Rizwan works as an Assistant Professor in the Department of English, Punjab University, Lahore, Pakistan. He completed his PhD in postcolonial literature from the University of Essex, UK in 2013. He has published poems in well-established poetry magazines in the UK, Wales, US, India, Canada, and New Zealand. He has also done a 5 weeks workshop on poetry with Derek Walcott at the University of Essex in 2010.


for you

They scrape and bill for answers
I peck evenings for small words
finches and robins temper tones

They don’t flutter against my desires
Or rise from foggy halos
like sentences blurring intentions

only stare my doubts with little eyes
over ponds of petaled flowers
carrying conviction under feathers

a stripped choir of town’s winter
land on raven craggy earth
sank in scrimped necks

a milky whiteness of nude bodies—
clamp beaks against an urgent silence
of blue, red, and magenta quills

These birds I see cloister you
huddle like expressions
muted by long flights

They drop our histories
tied to footnotes, on vague wings.



Voters comments included:-

[It] awakens the romantic and philosophic eye of any literalist who has so far been looking at birds as only biological beings.
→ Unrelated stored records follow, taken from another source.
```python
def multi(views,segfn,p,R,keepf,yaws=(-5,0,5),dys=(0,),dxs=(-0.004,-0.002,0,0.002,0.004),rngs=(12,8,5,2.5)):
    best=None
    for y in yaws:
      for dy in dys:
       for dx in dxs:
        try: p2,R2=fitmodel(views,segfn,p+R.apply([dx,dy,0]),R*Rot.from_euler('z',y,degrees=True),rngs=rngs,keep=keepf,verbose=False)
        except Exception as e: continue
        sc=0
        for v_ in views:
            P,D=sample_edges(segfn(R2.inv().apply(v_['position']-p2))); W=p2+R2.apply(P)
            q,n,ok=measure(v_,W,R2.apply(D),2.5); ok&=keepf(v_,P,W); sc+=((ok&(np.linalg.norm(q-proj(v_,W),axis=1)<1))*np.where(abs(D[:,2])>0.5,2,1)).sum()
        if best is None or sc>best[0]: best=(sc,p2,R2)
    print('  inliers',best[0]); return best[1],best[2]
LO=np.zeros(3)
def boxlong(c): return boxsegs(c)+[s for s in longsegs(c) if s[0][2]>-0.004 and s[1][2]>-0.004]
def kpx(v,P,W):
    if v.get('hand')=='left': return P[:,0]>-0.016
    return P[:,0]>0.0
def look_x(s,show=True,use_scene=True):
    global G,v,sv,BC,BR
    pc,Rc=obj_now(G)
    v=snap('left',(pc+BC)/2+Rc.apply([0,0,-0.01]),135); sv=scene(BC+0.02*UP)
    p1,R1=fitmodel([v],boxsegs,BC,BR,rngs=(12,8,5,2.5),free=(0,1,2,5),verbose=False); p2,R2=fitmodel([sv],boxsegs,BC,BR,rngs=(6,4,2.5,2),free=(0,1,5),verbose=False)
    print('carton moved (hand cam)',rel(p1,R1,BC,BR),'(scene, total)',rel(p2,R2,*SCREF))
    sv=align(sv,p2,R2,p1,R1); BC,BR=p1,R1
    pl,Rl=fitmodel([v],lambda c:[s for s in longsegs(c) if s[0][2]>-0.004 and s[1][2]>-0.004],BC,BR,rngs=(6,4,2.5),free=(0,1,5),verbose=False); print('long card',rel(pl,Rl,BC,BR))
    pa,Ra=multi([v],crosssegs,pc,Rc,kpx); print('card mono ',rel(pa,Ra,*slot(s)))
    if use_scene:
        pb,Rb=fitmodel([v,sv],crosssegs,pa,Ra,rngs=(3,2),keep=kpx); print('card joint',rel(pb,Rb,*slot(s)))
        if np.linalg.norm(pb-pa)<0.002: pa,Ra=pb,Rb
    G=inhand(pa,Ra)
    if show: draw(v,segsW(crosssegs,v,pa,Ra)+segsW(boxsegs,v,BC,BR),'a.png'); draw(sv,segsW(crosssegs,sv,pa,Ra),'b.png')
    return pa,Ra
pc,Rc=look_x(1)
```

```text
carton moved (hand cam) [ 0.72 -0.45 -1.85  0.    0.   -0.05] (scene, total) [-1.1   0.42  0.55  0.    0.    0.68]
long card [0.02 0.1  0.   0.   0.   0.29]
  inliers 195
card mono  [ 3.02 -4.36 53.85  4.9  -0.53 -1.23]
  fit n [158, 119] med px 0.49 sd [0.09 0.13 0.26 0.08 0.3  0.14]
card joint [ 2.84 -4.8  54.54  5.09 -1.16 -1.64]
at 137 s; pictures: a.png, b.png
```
It’s a ‘love at first sight’ experience reading this poem.

Imagery is from day to day examples, easy to understand yet impregnate with deeper contexts.

Fascinating fabrication of words

Because the words are so powerful they strike with intensity and the imagery is also very provocative!

Good control of the language and line length. Surprising imagery.

Fascinating and marvellous piece of writing

Language and style impressed me

The marvelous use of language to communicate the subject

Loved the theme, the message. Wonderful

The poem resounds [with] an intimacy with nature, creatural…


*It was such a close thing (one vote!), however, that special mention must go to Andrew Turner and his fine poem ‘The wolves were not invited’; its fairytale quality and unnerving ending appealed to many.